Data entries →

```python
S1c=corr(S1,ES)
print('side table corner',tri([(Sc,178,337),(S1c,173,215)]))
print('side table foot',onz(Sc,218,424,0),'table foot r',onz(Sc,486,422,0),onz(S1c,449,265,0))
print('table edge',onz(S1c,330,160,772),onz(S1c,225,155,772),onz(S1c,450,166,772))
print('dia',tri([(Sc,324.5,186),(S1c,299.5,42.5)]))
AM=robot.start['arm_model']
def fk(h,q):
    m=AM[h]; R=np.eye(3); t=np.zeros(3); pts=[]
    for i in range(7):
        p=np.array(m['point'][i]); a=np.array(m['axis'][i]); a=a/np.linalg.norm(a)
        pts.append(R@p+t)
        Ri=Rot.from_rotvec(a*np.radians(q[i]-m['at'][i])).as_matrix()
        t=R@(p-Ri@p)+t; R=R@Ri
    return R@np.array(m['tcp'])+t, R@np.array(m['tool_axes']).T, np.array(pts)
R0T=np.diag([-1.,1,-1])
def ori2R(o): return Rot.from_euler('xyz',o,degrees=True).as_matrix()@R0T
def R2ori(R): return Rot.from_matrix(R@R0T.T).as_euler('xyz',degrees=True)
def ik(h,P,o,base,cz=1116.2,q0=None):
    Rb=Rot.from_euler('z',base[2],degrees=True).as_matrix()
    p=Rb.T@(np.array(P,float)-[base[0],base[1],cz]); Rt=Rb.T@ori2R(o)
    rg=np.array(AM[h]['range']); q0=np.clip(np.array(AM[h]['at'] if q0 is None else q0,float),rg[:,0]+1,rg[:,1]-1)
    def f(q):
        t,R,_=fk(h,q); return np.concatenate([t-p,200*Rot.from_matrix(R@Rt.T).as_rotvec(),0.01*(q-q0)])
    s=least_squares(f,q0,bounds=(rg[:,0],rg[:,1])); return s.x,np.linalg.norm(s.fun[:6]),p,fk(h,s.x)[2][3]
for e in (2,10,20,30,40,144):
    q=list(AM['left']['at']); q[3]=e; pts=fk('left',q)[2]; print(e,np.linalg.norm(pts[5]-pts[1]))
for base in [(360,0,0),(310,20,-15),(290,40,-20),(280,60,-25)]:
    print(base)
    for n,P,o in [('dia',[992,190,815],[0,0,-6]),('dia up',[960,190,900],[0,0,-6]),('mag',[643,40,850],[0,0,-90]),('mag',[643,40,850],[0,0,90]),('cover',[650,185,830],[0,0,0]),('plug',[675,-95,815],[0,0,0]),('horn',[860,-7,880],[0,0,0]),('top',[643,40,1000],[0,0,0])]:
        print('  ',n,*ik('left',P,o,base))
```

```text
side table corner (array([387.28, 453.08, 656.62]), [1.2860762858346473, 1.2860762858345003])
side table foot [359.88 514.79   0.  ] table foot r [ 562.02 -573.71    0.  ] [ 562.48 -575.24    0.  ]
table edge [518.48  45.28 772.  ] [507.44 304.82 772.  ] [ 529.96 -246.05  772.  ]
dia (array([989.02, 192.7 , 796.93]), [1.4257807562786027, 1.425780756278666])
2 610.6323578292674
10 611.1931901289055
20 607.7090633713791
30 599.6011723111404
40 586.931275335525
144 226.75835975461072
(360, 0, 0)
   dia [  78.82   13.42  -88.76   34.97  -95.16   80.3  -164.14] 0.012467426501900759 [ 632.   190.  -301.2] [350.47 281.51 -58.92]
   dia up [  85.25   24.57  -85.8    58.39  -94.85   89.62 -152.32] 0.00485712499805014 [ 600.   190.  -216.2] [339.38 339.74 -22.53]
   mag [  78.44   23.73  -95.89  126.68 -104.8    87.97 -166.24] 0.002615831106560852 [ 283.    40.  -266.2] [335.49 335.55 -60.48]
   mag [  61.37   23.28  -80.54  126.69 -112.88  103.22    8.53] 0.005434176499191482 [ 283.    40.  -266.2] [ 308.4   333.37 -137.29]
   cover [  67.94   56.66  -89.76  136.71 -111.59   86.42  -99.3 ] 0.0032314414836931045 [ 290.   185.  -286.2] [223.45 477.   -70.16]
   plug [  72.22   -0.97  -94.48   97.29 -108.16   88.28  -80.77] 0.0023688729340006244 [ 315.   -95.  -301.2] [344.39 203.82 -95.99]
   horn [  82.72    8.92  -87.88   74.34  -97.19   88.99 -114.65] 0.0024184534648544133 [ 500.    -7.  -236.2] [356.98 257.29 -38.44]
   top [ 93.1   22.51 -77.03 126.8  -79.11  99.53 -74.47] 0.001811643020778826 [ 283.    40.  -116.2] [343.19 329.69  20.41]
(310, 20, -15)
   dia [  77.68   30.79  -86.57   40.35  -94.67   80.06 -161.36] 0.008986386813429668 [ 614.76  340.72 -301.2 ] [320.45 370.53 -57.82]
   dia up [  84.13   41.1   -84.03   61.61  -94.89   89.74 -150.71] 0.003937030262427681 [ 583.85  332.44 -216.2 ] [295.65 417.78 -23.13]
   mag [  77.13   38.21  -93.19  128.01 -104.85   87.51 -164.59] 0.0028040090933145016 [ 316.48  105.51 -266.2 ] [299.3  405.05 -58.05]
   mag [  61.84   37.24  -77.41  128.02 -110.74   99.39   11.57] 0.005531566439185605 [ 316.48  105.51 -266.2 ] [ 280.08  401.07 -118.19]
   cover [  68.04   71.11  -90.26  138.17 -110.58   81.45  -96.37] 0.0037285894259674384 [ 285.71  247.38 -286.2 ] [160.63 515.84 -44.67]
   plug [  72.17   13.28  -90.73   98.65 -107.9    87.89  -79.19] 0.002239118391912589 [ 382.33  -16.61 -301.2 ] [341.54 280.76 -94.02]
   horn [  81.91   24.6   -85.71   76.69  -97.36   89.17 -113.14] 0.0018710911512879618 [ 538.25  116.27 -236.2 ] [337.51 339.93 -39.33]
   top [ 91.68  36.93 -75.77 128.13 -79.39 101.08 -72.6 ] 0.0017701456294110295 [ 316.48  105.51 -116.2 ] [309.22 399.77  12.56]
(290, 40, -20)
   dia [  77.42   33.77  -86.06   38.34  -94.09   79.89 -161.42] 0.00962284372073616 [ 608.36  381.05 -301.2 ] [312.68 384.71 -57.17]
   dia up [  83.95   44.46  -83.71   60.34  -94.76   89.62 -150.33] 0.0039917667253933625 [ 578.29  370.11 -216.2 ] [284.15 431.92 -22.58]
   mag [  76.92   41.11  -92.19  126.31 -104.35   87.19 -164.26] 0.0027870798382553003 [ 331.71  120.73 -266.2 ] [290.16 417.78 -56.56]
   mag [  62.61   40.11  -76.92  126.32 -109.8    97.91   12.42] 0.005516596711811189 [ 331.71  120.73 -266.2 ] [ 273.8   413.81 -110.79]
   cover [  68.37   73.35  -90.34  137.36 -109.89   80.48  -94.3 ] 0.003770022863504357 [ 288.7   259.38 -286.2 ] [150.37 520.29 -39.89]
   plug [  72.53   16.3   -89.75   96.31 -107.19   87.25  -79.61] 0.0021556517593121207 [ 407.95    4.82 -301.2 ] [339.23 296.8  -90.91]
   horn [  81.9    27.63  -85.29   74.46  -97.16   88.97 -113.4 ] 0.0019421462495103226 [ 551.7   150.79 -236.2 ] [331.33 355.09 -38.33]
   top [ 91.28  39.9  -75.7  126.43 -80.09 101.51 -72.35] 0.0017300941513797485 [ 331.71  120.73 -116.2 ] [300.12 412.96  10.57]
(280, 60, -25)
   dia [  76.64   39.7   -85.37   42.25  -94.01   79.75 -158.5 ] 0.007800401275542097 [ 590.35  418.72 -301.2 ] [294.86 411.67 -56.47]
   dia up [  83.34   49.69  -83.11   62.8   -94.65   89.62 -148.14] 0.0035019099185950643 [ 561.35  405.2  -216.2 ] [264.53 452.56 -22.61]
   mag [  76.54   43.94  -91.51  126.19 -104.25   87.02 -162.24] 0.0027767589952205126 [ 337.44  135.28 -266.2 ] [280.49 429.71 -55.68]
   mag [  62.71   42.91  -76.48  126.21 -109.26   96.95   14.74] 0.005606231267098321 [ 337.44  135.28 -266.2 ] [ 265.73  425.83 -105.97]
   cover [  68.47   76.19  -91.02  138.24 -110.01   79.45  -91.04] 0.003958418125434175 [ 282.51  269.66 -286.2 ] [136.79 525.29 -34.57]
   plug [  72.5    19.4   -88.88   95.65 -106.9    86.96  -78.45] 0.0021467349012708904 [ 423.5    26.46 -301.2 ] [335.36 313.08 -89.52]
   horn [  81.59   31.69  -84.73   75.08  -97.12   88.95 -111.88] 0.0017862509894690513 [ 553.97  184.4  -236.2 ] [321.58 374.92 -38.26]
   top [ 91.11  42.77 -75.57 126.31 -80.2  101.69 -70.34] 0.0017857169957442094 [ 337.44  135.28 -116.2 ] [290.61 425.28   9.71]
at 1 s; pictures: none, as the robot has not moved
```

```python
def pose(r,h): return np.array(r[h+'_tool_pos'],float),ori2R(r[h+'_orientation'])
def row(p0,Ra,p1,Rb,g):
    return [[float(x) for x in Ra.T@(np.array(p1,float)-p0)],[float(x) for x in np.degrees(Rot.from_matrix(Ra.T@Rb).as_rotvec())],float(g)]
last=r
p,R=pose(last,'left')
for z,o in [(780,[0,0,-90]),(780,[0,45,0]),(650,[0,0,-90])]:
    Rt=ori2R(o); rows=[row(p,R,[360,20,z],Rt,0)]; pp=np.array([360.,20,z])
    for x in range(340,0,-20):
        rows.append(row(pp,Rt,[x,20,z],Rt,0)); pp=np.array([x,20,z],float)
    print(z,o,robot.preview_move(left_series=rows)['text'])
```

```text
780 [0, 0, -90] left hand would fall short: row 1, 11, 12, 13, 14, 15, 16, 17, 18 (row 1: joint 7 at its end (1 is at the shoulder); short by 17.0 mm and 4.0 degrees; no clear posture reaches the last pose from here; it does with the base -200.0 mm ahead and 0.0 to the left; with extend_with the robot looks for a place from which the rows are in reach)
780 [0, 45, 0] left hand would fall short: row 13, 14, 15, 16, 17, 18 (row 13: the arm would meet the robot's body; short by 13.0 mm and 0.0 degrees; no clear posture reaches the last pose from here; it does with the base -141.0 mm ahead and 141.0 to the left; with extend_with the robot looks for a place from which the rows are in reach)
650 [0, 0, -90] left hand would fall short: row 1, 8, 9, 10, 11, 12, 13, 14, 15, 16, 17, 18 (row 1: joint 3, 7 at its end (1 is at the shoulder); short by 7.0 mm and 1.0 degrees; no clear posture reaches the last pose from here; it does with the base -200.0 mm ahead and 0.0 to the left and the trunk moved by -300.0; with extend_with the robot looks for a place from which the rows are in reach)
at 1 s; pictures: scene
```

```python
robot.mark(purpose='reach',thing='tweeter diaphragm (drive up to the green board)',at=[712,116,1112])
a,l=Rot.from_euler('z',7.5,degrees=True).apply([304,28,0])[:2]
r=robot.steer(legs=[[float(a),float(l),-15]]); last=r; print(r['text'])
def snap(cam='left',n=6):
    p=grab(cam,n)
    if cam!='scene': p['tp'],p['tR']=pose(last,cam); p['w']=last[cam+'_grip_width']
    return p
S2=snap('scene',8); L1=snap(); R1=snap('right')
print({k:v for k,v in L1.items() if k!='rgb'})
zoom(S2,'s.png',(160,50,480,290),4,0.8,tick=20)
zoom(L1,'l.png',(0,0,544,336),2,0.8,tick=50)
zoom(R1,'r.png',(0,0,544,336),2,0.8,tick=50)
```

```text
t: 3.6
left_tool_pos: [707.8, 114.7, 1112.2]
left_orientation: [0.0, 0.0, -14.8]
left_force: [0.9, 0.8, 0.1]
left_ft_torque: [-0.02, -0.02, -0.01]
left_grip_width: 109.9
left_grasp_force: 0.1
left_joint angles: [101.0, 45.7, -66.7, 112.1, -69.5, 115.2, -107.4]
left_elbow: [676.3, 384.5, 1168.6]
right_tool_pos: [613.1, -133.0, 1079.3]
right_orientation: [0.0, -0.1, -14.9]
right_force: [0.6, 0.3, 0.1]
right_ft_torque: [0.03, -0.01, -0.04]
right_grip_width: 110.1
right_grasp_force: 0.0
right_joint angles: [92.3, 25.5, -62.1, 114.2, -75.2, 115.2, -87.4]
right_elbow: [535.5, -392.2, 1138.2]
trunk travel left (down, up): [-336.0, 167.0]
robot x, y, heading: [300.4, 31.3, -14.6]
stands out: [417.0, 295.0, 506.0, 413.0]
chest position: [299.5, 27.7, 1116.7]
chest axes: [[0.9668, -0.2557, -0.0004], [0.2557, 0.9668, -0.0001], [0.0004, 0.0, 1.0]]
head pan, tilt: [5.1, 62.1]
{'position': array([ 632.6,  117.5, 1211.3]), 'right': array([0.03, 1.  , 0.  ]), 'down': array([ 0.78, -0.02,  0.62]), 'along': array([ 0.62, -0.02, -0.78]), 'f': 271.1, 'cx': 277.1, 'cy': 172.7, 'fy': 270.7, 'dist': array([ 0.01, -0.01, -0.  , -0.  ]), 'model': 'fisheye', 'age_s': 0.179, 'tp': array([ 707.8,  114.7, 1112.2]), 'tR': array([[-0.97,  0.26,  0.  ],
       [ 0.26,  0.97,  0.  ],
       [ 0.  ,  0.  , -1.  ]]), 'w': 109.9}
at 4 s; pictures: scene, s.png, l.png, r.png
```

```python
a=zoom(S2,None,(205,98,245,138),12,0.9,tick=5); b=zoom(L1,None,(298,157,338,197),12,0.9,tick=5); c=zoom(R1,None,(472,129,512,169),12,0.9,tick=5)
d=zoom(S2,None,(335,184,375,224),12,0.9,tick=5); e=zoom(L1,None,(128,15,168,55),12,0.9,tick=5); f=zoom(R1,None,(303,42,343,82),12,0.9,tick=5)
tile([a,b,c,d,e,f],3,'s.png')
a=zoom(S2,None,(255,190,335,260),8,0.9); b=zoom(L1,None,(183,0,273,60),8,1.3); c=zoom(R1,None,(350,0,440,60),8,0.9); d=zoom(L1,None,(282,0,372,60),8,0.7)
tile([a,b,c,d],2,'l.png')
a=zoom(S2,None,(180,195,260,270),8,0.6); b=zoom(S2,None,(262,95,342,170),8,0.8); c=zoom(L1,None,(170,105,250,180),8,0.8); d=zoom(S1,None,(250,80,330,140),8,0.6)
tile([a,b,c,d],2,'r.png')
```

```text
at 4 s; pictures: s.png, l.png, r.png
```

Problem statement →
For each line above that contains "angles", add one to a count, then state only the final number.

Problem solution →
2